A conference proposed by Thérèse Courau and Marie-Agnès Palaisi

On the occasion of the exhibition Liliana Porter, the game of reality. From the 1960s to todaythe Abattoirs invited Thérèse Courau and Marie-Agnès Palaisi to draw the “Sketch of a political map of feminist and queer art in Latin America”, the time of a Slaughterhouse Thursday.

Located on the border between symbolic struggles and social struggles, Latin American artistic productions – like the works of Liliana Porter – put the political stakes of art into perspective.
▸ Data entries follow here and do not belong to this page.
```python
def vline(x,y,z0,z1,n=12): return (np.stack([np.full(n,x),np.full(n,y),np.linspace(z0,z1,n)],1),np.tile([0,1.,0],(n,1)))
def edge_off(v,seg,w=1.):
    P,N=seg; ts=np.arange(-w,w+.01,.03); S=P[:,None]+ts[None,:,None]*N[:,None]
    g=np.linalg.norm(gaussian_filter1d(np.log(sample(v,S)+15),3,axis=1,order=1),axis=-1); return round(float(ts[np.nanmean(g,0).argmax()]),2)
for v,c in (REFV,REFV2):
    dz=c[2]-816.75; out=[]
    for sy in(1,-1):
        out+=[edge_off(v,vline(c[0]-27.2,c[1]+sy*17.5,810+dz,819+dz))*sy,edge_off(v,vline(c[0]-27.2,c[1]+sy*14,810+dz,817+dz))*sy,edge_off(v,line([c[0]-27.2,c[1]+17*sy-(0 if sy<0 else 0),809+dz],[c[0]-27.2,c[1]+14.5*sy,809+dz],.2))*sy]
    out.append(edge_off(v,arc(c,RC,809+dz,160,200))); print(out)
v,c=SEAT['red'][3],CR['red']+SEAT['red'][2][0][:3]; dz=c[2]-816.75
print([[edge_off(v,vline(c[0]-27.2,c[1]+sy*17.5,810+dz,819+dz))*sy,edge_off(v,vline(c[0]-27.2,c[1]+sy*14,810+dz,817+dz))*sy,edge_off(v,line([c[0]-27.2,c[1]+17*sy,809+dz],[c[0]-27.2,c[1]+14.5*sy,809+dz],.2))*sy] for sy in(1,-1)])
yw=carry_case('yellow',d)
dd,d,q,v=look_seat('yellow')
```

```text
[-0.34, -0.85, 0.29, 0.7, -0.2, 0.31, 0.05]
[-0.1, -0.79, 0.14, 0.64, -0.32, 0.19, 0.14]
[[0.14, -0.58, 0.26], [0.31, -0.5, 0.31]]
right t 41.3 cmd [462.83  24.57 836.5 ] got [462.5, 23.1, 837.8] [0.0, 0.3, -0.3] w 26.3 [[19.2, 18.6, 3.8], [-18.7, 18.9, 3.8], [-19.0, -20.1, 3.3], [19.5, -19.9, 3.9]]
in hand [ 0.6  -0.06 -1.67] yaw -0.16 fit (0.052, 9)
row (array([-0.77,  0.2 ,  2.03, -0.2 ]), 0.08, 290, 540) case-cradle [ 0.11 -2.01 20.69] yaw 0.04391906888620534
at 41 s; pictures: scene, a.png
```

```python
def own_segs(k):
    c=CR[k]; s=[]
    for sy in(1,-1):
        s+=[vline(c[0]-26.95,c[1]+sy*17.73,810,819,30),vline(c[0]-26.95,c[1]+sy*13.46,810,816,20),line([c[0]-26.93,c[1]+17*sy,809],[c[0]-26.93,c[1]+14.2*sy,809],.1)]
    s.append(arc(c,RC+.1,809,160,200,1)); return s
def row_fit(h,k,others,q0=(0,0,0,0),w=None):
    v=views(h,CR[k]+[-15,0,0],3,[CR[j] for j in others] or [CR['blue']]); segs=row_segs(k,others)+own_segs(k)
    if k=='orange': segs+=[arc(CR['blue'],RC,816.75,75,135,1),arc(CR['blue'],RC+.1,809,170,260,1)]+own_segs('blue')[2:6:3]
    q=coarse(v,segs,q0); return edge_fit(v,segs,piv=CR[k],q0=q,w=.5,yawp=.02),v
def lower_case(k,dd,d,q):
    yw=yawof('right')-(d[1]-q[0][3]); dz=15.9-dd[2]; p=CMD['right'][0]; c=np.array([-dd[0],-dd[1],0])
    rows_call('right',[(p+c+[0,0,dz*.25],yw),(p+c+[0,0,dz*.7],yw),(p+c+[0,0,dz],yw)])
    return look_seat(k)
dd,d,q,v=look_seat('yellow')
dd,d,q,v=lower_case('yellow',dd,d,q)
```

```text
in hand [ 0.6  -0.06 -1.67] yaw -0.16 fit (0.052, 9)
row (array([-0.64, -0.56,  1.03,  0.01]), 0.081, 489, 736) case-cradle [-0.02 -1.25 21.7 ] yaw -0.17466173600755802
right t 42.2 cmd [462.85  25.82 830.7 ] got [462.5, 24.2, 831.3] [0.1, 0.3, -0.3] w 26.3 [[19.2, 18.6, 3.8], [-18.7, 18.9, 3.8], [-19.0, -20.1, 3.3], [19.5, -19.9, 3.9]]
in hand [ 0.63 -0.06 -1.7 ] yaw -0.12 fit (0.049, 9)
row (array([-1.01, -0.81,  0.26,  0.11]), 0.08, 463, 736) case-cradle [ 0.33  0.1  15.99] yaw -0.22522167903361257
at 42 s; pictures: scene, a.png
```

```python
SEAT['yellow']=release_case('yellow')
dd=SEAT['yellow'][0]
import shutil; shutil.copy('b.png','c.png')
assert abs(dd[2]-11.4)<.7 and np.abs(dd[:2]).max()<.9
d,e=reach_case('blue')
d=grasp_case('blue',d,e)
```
Many and numerous are the artists who, starting from a mise en abyme of the way in which representations construct our identities, our bodies and our affects, have displaced both socio-sexed imaginaries and the myths of creation. Echoing the revision of the artistic fact to which the works of Liliana Porter invite us, this conference will aim to sketch a fragmentary cartography of feminist and queer art in Latin America.

Thérèse Courau and Marie-Agnès Palaisi are teacher-researchers at the University of Toulouse 2 Jean Jaurès and members of the Center for Iberian and Ibero-American Studies (CEIIBA) and of the ARPEGE network (Multidisciplinary Approaches to Gender). Their research focuses on feminist and gender-dissident literatures and arts in Latin America.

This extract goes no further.